Depuis sa création en 2017, la coalition terroriste est confrontée à la puissance de feu des armées sahéliennes et françaises. Si les États s’appuient sur les moyens de la communication gouvernementale et les relais locaux pour déconstruire le discours djihadiste dans le cadre de la lutte contre la radicalisation, le JNIM joue également sa partition sur le champ de la bataille idéologique et informationnelle, en essayant tant bien que mal à donner un contenu légitime à ses actions, notamment pour y faire adhérer les populations locales. Ce faisant, elle développe un ensemble de rhétoriques et de discours propagandistes visant exclusivement ses « ennemis ». Il s’agit ainsi, dans ce papier, de restituer brièvement ses stratégies et discours en matière de guerre d’information.

La guerre d’information s’inscrit dans une logique de relations de pouvoir dans laquelle un acteur s’attache à influencer l’opinion publique dans la perspective d’une adhésion à ses causes. Sa devise est, selon François – Bernard Huyghe, « information, prédation, destruction ». Pour lui, « elle consiste plus concrètement à dérober, détruire, pervertir l’information depuis les connaissances intellectuelles jusqu’aux données d’informatiques, et son but est de produire un dommage, ou de gagner une hégémonie » Elle s’appuie sur différentes stratégies, y compris la propagande pour parvenir à ses fins. En effet, alors que les États sahéliens s’emploient à contenir la radicalisation par le biais de programmes de lutte contre l’extrémisme violent et par le dialogue, la coalition JNIM, quant à elle, s’appuie sur un ensemble de discours stratégiques, qui se renforcent mutuellement et entrent en conflit avec ceux des États.
Une propagande au service d’une légitimation
D’abord, malgré certaines réserves émises sur la réelle volonté de l’AQMI, le JNIM s’appuie sur la diversité de ses combattants pour que son discours soit plus porteur auprès des populations locales. Cette hétérogénéité est l’élément central du discours de JNIM. Son objectif majeur serait de contenir une éventuelle dissension interne, laquelle pourrait être fondée sur l’appartenance ethnique et communautaire.

Plus précisément, les dirigeants du JNIM, de par leur appartenance sociale et ethnique, représentent les principales communautés dans les zones d’opération des GAT: Arabes, Touaregs, Peuls, Berbères, etc. Cette hétérogénéité de la coalition est diffusée au sein des populations locales par le biais d’un ensemble de discours bien élaborés. À titre d’exemple, si Iyad Ag Ghaly est Tamasheq, Amadou Koufa est Peul. Donc, pour effacer les traces de différences, la coalition joue sur la stratégie de substitution identitaire, notamment ce que Nicolas Duvoux appelle « les assignations identitaires.» Aux identités communautaires et ethniques, se substitue l’identité musulmane.

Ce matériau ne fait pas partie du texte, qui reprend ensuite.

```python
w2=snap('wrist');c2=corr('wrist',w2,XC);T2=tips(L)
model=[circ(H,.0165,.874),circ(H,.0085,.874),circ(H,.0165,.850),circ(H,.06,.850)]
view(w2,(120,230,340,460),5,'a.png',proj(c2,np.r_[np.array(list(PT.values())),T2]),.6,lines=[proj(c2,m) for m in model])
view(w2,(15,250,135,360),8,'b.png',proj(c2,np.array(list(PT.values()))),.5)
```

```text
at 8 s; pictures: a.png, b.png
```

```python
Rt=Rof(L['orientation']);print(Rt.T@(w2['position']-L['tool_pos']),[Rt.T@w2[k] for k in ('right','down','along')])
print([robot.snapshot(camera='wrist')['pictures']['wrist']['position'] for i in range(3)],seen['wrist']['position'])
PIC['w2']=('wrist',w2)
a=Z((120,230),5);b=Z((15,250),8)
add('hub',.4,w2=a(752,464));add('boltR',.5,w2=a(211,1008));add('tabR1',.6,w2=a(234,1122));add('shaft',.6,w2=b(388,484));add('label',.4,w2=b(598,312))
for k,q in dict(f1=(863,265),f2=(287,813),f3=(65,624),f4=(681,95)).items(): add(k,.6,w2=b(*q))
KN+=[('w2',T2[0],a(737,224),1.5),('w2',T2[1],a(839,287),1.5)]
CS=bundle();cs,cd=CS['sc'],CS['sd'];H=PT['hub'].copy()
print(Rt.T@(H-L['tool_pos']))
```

En clair, le JNIM se sert de l’identité musulmane qui représente un élément fondamental de la société, plus singulièrement dans les régions du Nord et du Centre du Mali. Celle-ci renvoie à une communauté commune et homogène, transcendant toutes les particularités ne relevant pas de la religion. La mise en avant de l’identité musulmane fut un élément inhérent dans les stratégies de conquête et d’implantation des djihadistes pendant l’occupation des régions du Nord du Mali en 2012. Ceux-ci ont mobilisé un ensemble de discours fondés sur le long enracinement de l’Islam dans les structures sociales au Mali et s’appuient sur certaines fractures sociales et politiques. Ce discours était un des arguments principaux de Mouvement pour l’unicité et le jihad en Afrique de l’Ouest (MUJAO), lequel avait occupé la ville de Gao pendant plusieurs mois en 2012.
Ensuite, la propagande terroriste a réussi à imposer le spectre de la division traditionnelle de « Nous versus Eux ». Pour le JNIM, eux renvoient à ses ennemis regroupant les Forces armées maliennes, la France et ses « politiques néocolonialistes ». Dans les discours de JNIM, il y a toujours cette obsession de qualifier les ennemis de racistes, d’usurpateurs, d’ennemis de l’islam et des Musulmans, dont les pratiques ne font que déshumaniser les Musulmans. Dans cette perspective, l’armée française est présentée aux populations locales comme une force d’occupation qui corrompt la religion musulmane. Ses agents et collaborateurs sont qualifiés de pilleurs des richesses du Sahel. De fait, elle constitue naturellement la principale cible de JNIM, suivie par les gouvernements de la région. En résumé, c’est une stratégie de l’auto-victimisation. Celle-ci s’accompagne d’un appel au combat contre l’envahisseur français et la glorification des martyrs.
La propagande terroriste a réussi à imposer le spectre de la division traditionnelle de « Nous versus Eux ».
Enfin, une autre stratégie de propagande repose sur une véritable guerre d’information, notamment la capacité de JNIM à se maintenir dans le jeu de l’offensive et du contre-offensif informationnel. C’est une logique de guerre d’information consistant à posséder de son propre canal médiatique et produire son propre contenu dans la perspective de confirmer et/ou de démentir une information des ennemis. C’est notamment le cas dans une vidéo de Koufa, enregistrée et montée par le concours de az-Zallāqa, l’agence de propagande de JNIM.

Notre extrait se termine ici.